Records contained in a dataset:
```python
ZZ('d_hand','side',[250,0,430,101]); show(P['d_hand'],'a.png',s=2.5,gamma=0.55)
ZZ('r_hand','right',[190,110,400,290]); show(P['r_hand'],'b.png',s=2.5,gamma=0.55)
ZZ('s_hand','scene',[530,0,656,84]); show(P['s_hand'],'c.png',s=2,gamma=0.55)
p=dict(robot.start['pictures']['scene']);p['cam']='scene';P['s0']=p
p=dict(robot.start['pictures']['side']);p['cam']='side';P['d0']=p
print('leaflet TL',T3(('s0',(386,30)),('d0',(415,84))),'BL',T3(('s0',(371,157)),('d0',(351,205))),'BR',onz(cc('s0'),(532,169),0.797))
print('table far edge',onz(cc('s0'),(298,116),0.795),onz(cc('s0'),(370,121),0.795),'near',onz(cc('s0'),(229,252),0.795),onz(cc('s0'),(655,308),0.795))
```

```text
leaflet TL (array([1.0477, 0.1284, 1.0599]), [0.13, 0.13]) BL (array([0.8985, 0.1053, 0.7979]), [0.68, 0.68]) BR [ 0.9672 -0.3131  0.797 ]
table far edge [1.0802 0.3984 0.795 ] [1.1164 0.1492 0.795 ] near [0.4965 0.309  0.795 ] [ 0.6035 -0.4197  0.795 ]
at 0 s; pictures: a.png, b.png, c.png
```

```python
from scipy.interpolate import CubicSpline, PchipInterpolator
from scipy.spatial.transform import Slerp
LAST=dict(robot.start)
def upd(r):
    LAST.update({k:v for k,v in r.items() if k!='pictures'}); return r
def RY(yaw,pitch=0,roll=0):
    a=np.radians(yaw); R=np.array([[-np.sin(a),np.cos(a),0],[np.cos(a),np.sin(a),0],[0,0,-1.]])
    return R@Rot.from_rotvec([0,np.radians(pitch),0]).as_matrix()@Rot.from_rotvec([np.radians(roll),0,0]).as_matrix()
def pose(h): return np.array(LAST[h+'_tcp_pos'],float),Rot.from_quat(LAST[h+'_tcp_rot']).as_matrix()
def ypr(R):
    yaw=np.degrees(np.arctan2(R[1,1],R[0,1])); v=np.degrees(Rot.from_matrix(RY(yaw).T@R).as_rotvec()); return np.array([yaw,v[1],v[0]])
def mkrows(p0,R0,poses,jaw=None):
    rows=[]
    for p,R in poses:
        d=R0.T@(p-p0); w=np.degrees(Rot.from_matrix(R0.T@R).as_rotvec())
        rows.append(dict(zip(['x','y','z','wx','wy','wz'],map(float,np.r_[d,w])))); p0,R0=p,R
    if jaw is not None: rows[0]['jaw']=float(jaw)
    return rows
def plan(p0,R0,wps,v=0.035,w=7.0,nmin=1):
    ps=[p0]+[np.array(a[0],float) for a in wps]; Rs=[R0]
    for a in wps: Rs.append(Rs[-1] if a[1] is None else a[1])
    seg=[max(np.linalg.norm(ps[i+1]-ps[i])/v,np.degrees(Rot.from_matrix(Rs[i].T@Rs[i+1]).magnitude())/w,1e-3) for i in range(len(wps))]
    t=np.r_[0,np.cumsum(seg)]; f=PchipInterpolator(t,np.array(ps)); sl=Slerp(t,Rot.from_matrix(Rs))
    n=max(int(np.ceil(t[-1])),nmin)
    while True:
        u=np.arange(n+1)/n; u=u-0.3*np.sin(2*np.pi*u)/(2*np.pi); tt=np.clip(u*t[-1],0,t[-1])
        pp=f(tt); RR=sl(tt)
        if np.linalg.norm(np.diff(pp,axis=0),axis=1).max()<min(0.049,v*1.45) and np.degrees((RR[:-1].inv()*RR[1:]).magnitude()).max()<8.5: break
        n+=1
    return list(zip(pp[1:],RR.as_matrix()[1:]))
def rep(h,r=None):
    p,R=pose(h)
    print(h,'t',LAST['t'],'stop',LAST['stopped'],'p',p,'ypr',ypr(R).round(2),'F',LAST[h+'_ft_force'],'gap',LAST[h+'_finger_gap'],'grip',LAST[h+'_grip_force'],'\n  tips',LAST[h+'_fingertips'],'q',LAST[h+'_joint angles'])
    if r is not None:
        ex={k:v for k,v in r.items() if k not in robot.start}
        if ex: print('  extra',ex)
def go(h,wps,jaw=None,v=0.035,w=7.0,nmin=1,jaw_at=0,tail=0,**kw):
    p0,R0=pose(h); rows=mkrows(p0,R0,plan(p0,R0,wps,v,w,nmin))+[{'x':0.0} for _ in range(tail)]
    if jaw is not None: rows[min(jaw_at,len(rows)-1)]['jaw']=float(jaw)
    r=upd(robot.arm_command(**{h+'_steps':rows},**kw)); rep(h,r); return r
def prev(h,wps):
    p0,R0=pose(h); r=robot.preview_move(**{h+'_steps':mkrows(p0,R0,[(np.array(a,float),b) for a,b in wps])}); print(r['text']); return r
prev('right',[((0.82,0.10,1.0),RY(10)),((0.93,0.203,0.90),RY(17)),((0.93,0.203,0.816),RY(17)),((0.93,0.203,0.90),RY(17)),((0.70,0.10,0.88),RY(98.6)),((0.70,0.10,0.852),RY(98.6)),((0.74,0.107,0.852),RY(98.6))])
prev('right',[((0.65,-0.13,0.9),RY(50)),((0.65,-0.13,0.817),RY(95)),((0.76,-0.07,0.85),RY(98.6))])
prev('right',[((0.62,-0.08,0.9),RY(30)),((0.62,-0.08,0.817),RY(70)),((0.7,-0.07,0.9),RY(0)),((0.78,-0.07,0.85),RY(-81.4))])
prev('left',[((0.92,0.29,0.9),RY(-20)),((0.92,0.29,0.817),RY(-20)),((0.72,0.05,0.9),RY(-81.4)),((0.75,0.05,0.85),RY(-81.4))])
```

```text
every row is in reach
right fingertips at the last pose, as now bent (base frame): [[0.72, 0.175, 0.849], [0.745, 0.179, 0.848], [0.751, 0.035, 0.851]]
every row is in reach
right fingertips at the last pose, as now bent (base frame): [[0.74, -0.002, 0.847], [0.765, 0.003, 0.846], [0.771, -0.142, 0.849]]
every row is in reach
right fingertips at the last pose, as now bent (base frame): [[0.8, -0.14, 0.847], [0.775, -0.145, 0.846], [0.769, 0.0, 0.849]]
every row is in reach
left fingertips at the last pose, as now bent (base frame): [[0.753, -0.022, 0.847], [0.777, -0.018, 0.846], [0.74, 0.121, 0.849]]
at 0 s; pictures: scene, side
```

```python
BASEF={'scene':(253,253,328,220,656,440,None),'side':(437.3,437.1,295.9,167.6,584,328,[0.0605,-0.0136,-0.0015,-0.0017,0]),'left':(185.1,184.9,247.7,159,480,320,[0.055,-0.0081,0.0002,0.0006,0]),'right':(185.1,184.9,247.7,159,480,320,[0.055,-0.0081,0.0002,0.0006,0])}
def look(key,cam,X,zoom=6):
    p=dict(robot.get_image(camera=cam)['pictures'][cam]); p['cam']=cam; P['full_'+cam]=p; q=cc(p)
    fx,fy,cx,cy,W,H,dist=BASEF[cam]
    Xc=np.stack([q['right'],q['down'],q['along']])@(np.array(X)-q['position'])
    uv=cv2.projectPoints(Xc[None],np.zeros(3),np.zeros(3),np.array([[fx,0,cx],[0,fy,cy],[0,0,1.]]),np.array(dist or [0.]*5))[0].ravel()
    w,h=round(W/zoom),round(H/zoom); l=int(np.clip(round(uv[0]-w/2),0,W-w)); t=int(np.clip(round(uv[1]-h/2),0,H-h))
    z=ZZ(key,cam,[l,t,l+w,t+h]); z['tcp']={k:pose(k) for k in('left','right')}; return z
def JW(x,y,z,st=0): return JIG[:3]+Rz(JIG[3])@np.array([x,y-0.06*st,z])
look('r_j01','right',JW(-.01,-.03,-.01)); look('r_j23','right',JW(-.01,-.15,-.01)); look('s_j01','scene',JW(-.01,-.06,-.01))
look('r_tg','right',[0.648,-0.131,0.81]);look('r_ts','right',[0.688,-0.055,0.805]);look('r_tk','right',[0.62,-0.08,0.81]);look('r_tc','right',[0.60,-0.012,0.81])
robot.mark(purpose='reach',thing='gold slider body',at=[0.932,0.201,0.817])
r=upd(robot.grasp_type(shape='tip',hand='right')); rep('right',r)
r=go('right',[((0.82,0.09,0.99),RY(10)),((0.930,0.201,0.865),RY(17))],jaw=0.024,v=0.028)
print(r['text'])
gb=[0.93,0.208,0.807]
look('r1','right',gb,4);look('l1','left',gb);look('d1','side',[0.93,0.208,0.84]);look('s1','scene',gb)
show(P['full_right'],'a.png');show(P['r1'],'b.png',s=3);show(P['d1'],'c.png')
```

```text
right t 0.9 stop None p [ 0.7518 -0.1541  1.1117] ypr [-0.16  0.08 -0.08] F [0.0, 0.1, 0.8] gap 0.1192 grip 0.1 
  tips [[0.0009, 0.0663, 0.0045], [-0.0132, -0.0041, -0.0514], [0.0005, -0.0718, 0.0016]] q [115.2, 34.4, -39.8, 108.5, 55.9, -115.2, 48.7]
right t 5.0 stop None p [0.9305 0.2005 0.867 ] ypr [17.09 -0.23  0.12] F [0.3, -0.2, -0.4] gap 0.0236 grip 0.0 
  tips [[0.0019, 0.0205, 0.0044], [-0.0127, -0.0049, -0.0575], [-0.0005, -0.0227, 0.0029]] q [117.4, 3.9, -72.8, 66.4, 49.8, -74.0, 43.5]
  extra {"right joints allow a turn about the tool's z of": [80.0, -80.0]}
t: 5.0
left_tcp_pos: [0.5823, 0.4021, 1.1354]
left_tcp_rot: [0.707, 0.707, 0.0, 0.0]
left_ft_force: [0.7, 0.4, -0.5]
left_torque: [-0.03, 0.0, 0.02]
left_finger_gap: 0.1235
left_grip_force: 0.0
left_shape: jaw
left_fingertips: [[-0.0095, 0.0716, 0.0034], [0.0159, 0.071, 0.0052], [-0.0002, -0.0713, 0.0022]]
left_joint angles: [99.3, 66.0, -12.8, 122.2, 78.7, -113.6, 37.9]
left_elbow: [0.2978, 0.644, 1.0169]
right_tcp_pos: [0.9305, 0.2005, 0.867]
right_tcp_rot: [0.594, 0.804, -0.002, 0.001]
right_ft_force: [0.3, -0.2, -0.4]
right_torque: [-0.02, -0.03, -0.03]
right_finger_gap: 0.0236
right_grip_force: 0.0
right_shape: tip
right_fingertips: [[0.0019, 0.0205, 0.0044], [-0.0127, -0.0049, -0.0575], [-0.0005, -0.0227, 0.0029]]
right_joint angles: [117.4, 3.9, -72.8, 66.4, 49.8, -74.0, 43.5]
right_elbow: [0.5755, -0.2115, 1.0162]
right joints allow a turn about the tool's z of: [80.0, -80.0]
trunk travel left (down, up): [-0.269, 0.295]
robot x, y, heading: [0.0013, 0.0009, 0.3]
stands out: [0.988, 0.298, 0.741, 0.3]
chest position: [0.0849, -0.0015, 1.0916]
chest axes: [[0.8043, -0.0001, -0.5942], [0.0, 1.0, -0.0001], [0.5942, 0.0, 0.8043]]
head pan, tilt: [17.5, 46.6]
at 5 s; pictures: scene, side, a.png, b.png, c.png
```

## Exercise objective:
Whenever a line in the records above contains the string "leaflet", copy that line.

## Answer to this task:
print('leaflet TL',T3(('s0',(386,30)),('d0',(415,84))),'BL',T3(('s0',(371,157)),('d0',(351,205))),'BR',onz(cc('s0'),(532,169),0.797))
leaflet TL (array([1.0477, 0.1284, 1.0599]), [0.13, 0.13]) BL (array([0.8985, 0.1053, 0.7979]), [0.68, 0.68]) BR [ 0.9672 -0.3131  0.797 ]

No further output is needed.